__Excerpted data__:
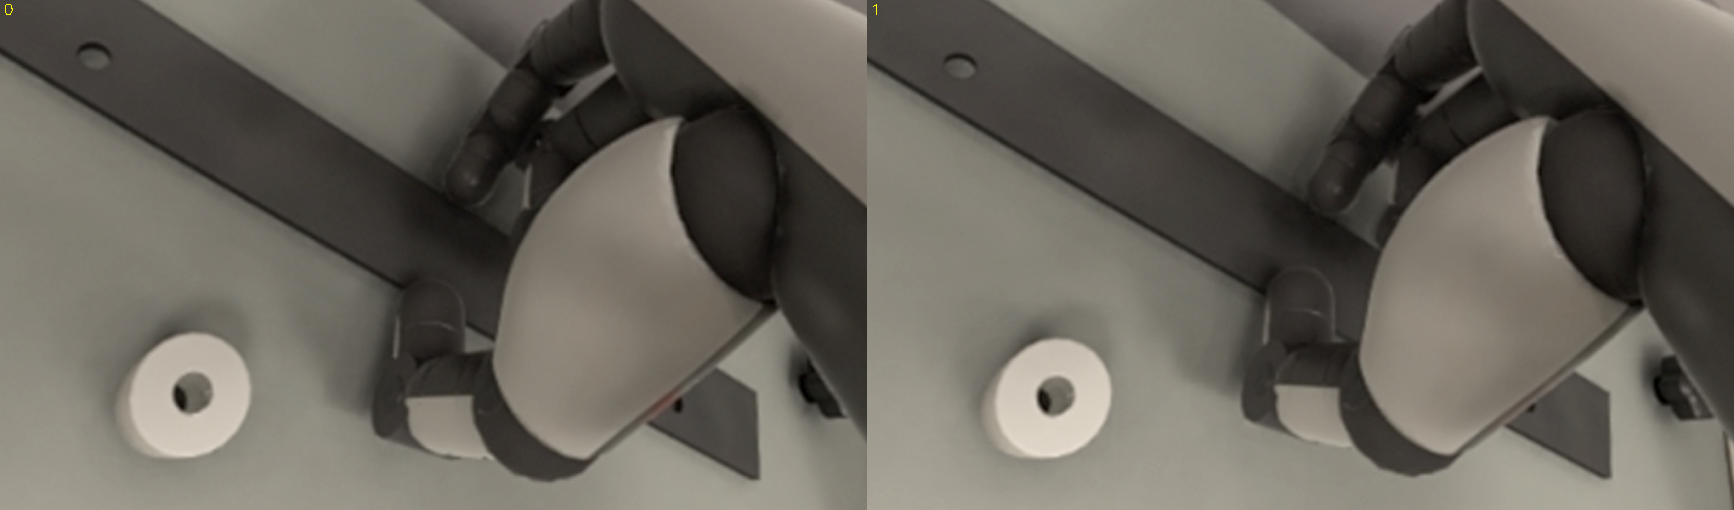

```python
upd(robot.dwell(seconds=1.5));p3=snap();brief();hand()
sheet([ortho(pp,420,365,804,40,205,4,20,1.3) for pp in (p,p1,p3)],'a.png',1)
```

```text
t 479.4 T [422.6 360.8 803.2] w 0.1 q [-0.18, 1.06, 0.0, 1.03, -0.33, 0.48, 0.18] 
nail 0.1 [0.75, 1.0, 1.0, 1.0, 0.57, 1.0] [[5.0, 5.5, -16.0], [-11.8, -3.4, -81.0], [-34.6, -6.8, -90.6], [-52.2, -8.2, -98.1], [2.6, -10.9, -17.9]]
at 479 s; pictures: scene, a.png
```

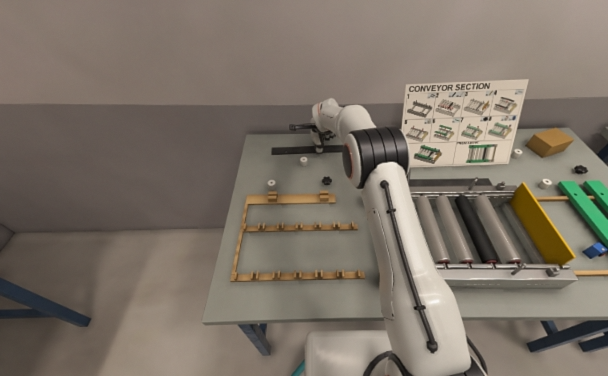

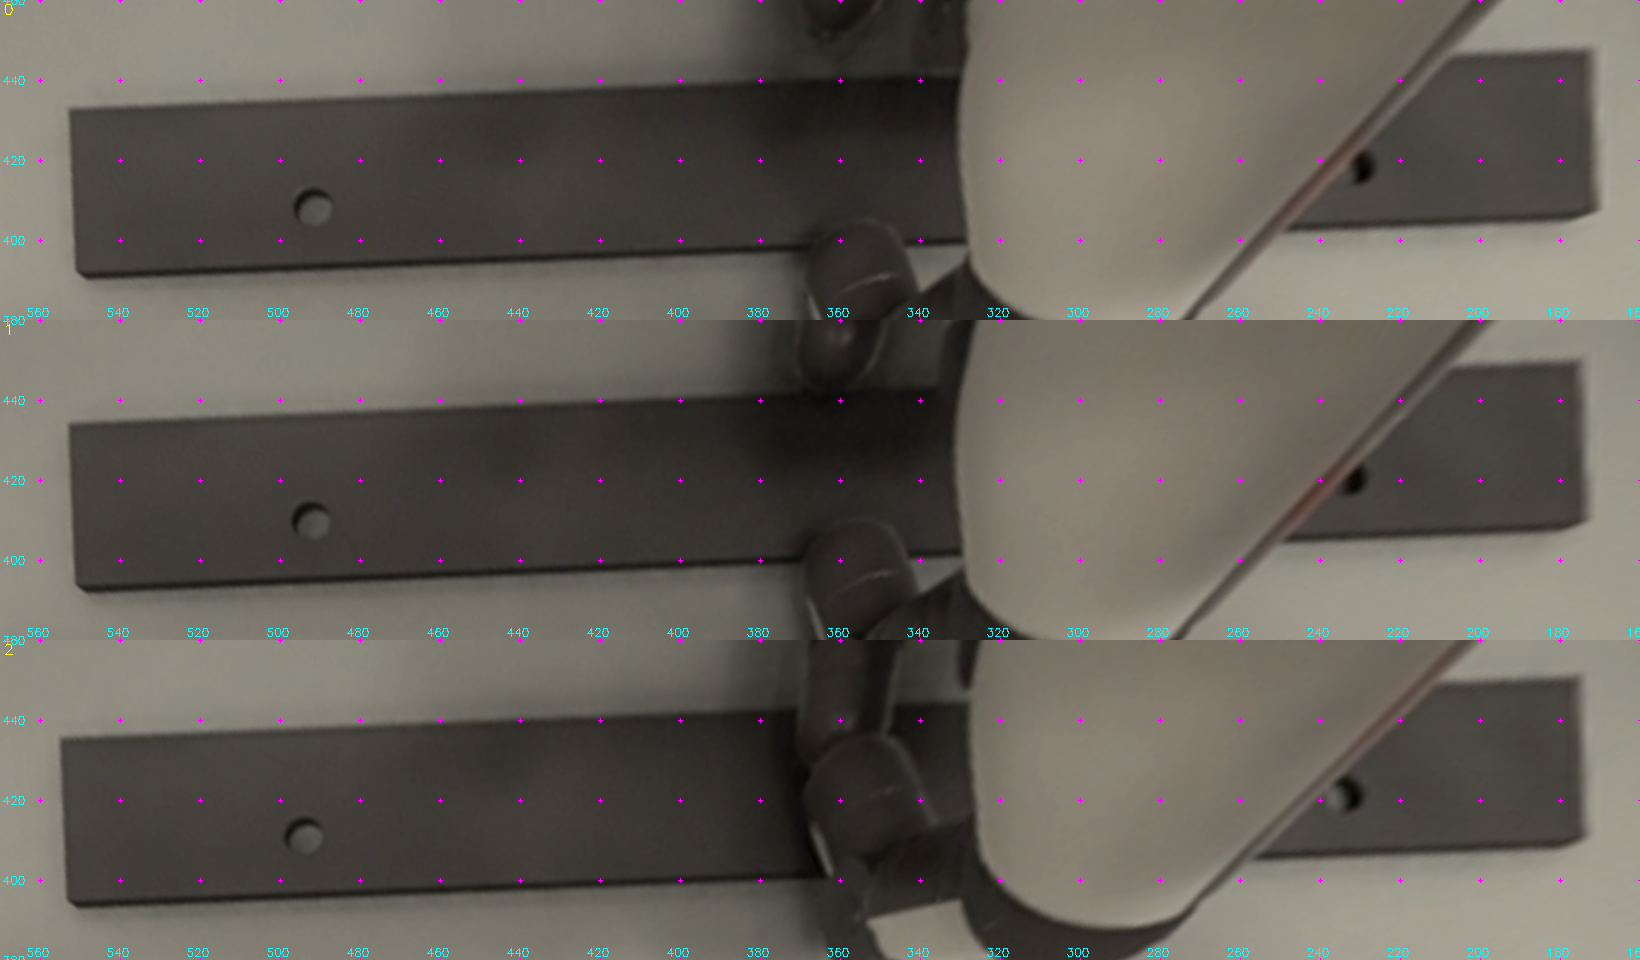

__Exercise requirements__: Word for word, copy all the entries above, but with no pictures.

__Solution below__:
```python
upd(robot.dwell(seconds=1.5));p3=snap();brief();hand()
sheet([ortho(pp,420,365,804,40,205,4,20,1.3) for pp in (p,p1,p3)],'a.png',1)
```

```text
t 479.4 T [422.6 360.8 803.2] w 0.1 q [-0.18, 1.06, 0.0, 1.03, -0.33, 0.48, 0.18] 
nail 0.1 [0.75, 1.0, 1.0, 1.0, 0.57, 1.0] [[5.0, 5.5, -16.0], [-11.8, -3.4, -81.0], [-34.6, -6.8, -90.6], [-52.2, -8.2, -98.1], [2.6, -10.9, -17.9]]
at 479 s; pictures: scene, a.png
```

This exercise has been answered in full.